I think the benefit of WSA is that Microsoft is significantly more trustworthy (shoot me, fml) than whoever is making the popular Android emulator of the day.
edit: Just noticed Anbox and Waydroid are open source projects for Linux. Can't say much about them. I was thinking in terms of other Android emulators on Windows like BlueStacks.
I was just answering the question in general, not in regards to the above patch. The patch would need to be evaluated to see how it works and whether it's safe.

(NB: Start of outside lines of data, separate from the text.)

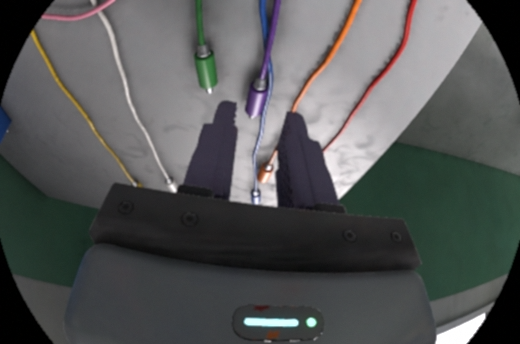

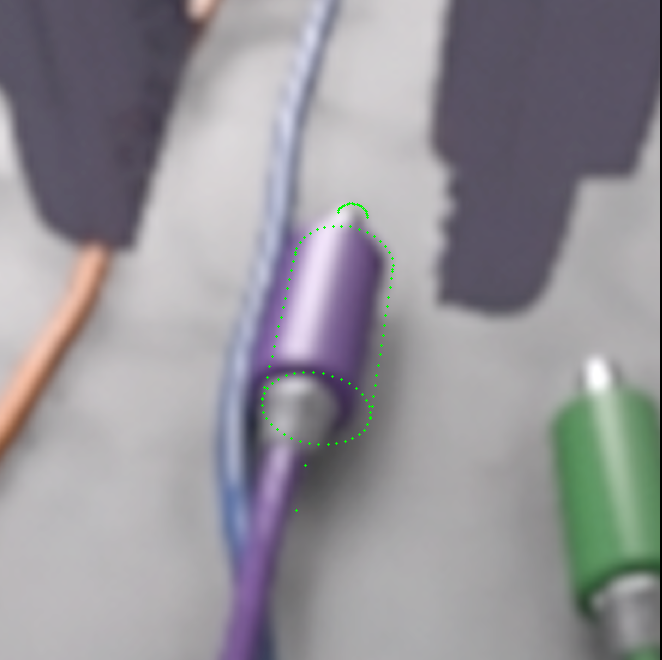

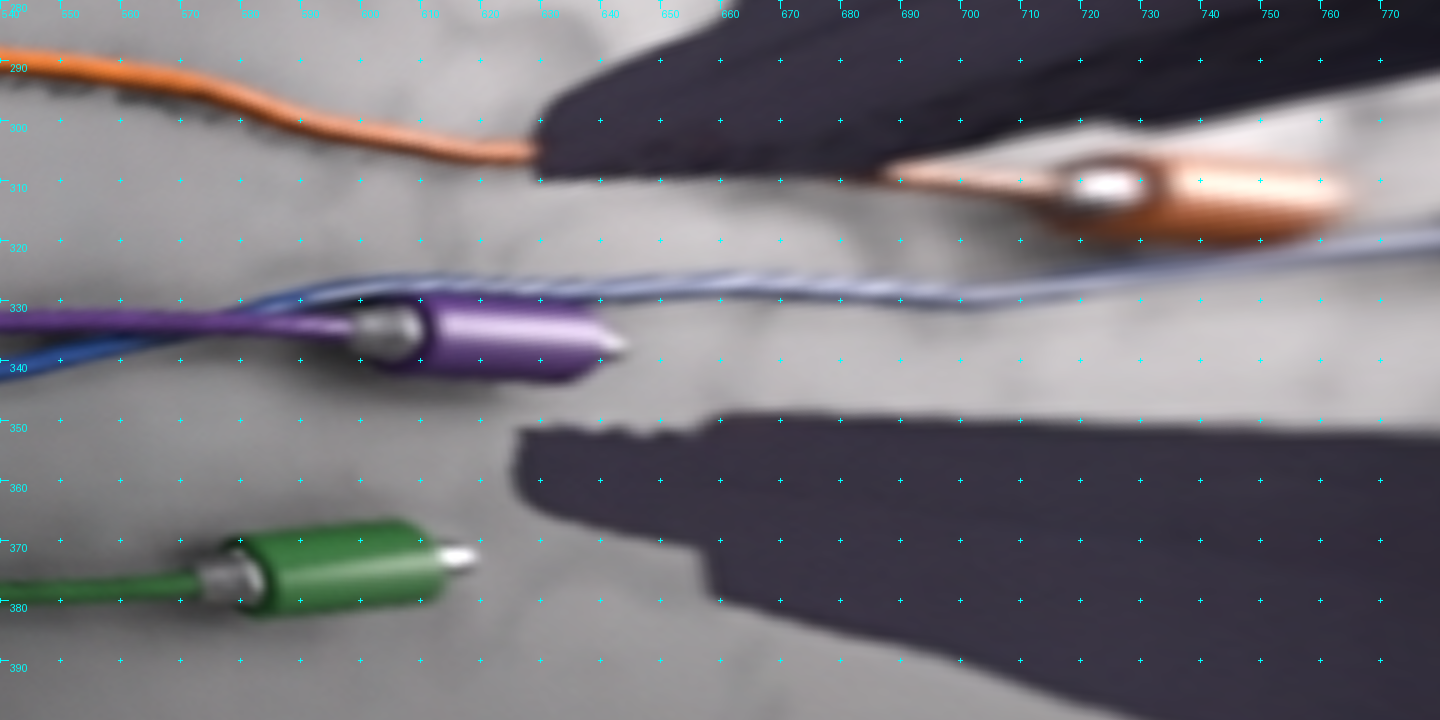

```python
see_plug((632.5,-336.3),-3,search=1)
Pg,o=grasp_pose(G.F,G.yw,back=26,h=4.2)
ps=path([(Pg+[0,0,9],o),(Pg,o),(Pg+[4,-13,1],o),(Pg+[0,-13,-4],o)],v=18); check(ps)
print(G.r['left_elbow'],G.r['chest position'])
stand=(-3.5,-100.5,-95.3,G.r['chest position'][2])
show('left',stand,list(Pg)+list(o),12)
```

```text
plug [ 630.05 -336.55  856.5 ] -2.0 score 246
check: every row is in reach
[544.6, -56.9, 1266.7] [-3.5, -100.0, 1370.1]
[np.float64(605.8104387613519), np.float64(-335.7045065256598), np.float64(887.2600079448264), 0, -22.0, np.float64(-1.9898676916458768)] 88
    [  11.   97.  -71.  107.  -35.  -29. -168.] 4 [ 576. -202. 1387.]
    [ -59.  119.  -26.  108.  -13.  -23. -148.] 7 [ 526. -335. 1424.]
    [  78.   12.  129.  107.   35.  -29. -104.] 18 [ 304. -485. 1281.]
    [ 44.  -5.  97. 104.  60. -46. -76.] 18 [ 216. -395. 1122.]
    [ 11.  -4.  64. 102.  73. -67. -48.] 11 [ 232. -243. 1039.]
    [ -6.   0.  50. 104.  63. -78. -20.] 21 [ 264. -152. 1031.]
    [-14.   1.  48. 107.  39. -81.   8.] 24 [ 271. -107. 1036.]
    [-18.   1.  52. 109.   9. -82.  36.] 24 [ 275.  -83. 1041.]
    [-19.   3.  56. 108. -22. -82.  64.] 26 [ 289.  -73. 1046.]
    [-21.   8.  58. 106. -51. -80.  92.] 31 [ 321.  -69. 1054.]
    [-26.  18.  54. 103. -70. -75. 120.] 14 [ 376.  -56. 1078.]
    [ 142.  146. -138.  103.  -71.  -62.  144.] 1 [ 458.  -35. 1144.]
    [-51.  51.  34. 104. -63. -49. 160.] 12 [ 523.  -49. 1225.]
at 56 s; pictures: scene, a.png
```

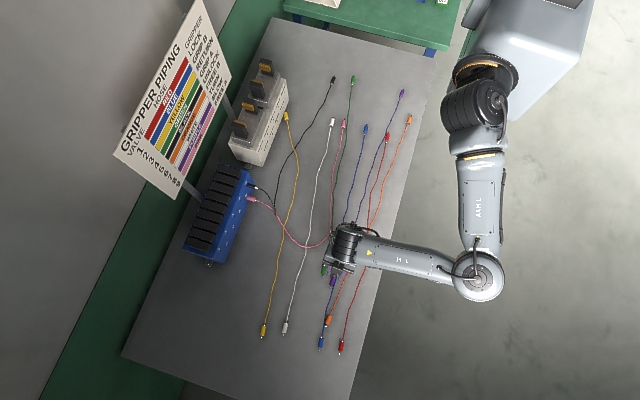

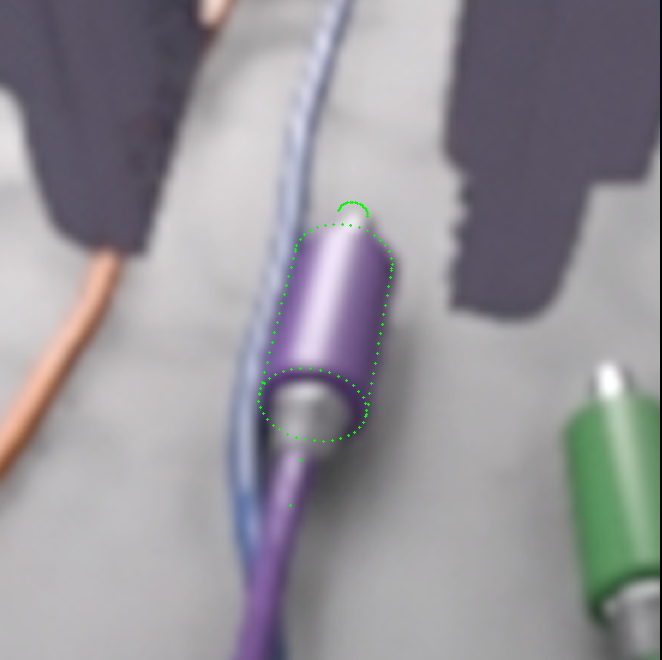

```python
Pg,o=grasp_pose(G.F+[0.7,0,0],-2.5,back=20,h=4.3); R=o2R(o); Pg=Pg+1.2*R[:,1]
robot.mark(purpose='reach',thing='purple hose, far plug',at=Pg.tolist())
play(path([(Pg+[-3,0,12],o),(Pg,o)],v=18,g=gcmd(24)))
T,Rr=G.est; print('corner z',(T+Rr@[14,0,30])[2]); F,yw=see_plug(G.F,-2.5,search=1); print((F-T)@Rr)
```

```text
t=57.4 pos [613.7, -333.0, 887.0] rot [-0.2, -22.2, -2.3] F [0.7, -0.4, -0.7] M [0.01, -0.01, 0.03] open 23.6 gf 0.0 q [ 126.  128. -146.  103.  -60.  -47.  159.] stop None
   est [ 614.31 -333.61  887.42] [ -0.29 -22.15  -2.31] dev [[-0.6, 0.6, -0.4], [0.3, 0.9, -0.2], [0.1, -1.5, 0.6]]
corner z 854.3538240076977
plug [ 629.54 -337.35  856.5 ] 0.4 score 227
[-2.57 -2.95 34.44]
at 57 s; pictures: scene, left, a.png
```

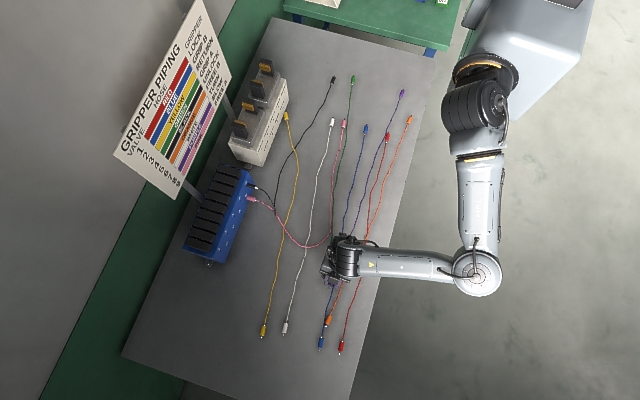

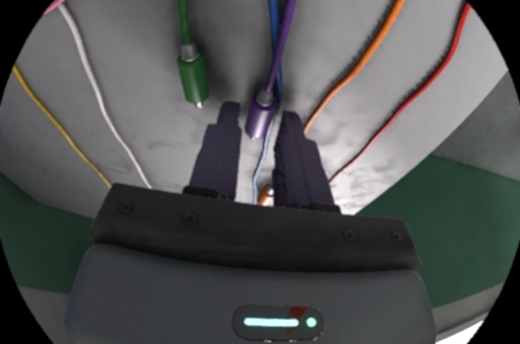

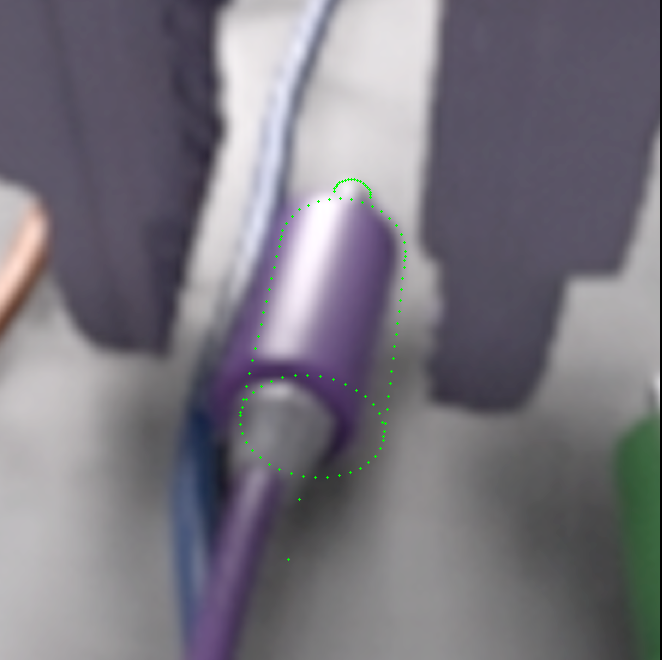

Anbox is old stuff. Waydroid is improving with each release (which happened several times in the last few months), and it's great overall, but tricky to set up properly: kernel modules, mutter (if your desktop is under X), and the Google activation step for your new device; then houdini and possibly other stuff (eg. to fake wifi if using ethernet, Magisk...). Once you do that, it's almost as native and it usually supports your GPU.
With the latest Ubuntu release, it just works with `apt install waydroid`. Got it up and running in literally 3 minutes and with a few mindless clicks.
I tried to use Anbox a few times over the last 4 years, it doesn't work.
I'm sure I could get it to work on a dedicated system, where I matched whatever point release of the kernel and userspace it was designed to run with, but on a normal debian (I think it was buster) install it "shat the bed" so to speak and didn't even offer the reward of actually running the apps I wanted to.
My experience with Anbox and Waydroid on recent Linux kernels wasn't great. The kernel modules required were a major problem that made my laptop unbootable several times and just didn't want to load on my desktop.